Some legal experts said the arrest on foreign grounds appeared unusual for white-collar offenses; defendants often negotiate their surrender in advance. Rarely do U.S. prosecutors have American citizens locked up overseas if they can devise another way to bring a defendant home, said Jens David Ohlin, a professor of international law at Cornell Law School.

“I’ve never encountered anything like this situation before,” Ohlin said in a telephone interview. “It’s a rare situation where someone is fighting with the U.S. on how quickly they can get back here to stand trial.”


Emerging Markets


Isaza Tuzman spent more than four years at Goldman Sachs Group Inc., working in emerging markets arbitrage. In 1998, while still at the bank, he co-founded govWorks.com, a website that promised to link people to local municipalities. In the 2001 documentary “Startup.com,” he could be seen pitching venture capitalists and chatting with Bill Clinton at a summit about the Internet.

After govWorks collapsed in bankruptcy in 2001, Isaza Tuzman went on to head at least three tech startup firms, including one that eventually was renamed KIT Digital. He left the company in April 2012, a year before it declared bankruptcy.

In August, federal prosecutors in New York returned a sealed indictment against Isaza Tuzman. Prosecutors say that while at KIT Digital, he engaged in an elaborate scheme to mislead investors and regulators about the financial health of the company for at least three years. He’s also accused of secretly operating a hedge fund that artificially inflated the company’s share price and of using funds from KIT Digital to secretly invest in his hedge fund.


‘In Danger’


Isaza Tuzman, who holds dual U.S.-Colombian citizenship, was arrested Sept. 7, just days before he was to return to Philadelphia for the Jewish holidays, his lawyers said.

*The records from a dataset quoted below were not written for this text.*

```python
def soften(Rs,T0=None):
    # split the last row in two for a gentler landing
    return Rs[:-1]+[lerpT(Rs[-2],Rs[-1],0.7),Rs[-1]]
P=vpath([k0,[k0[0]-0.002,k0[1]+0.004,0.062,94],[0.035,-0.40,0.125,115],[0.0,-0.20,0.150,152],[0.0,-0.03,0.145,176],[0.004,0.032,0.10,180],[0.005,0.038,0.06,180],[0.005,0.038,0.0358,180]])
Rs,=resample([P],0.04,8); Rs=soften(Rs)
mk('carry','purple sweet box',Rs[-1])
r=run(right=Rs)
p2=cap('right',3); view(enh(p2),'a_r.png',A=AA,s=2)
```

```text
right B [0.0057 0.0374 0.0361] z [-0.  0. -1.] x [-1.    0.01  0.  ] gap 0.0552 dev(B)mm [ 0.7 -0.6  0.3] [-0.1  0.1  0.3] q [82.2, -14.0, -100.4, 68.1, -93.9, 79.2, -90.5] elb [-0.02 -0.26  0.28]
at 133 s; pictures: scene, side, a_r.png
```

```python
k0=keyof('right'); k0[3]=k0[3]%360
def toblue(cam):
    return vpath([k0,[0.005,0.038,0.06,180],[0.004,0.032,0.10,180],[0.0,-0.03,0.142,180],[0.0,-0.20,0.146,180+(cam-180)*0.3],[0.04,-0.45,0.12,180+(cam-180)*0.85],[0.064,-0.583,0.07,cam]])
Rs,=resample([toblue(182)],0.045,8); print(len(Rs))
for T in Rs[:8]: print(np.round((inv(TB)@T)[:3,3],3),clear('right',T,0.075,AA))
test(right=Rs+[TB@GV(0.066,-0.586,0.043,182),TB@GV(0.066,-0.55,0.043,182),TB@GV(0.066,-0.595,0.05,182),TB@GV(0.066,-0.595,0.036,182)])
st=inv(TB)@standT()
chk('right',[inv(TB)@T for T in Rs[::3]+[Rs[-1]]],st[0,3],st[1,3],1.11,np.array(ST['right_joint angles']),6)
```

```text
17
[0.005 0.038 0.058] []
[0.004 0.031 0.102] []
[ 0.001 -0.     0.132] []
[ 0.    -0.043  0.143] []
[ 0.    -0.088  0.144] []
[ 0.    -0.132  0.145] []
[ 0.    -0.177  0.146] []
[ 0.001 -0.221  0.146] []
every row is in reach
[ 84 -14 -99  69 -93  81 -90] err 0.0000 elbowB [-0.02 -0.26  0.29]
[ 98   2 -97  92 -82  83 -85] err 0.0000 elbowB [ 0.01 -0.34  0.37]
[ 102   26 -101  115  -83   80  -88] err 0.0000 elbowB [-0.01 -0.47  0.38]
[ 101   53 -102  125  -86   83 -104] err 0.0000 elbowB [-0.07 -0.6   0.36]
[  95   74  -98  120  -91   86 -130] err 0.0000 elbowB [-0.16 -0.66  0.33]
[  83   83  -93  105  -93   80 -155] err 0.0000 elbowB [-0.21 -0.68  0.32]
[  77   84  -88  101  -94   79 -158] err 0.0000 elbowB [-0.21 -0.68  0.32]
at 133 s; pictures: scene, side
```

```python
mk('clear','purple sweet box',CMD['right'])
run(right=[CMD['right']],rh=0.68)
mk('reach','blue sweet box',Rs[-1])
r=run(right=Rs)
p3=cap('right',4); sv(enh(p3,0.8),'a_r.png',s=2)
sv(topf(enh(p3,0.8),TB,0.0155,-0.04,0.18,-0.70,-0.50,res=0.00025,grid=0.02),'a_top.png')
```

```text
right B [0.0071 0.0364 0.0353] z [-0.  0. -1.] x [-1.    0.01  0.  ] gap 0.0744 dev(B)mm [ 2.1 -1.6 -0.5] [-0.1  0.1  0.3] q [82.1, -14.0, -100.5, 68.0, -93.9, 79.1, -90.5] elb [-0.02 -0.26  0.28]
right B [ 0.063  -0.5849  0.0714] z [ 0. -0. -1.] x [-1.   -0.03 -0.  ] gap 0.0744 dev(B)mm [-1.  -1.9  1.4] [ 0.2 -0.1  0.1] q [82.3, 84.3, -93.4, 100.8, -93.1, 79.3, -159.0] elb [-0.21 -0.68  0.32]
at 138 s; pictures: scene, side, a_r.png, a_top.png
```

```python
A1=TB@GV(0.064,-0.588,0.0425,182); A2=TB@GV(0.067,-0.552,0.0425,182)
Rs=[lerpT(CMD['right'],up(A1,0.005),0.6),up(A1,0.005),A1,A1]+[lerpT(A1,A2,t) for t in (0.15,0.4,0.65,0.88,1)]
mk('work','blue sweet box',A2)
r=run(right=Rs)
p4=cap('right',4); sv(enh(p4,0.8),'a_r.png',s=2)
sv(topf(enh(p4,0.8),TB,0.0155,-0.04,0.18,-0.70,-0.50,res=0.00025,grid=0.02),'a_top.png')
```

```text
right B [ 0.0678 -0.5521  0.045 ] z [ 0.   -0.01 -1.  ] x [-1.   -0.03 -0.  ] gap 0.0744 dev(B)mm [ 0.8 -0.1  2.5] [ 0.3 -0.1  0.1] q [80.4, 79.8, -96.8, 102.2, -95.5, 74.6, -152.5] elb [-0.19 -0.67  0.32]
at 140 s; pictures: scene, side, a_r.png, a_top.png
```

“His life is in danger,” his mother, Ani Tuzman, said in an interview. “He’s sick. There is violence and assaults that are part of everyday life at La Picota. Every day I wake and I don’t know if he’s still alive. This is beyond anything I could imagine.”

According to lawyers Brodsky and Weitzman, he has developed a respiratory ailment, suffered an infected and swollen eye, lost 20 pounds and “lives in a constant state of fear.” Details of a prison incident cited in their legal brief are blacked out from the public version to protect Isaza Tuzman’s privacy.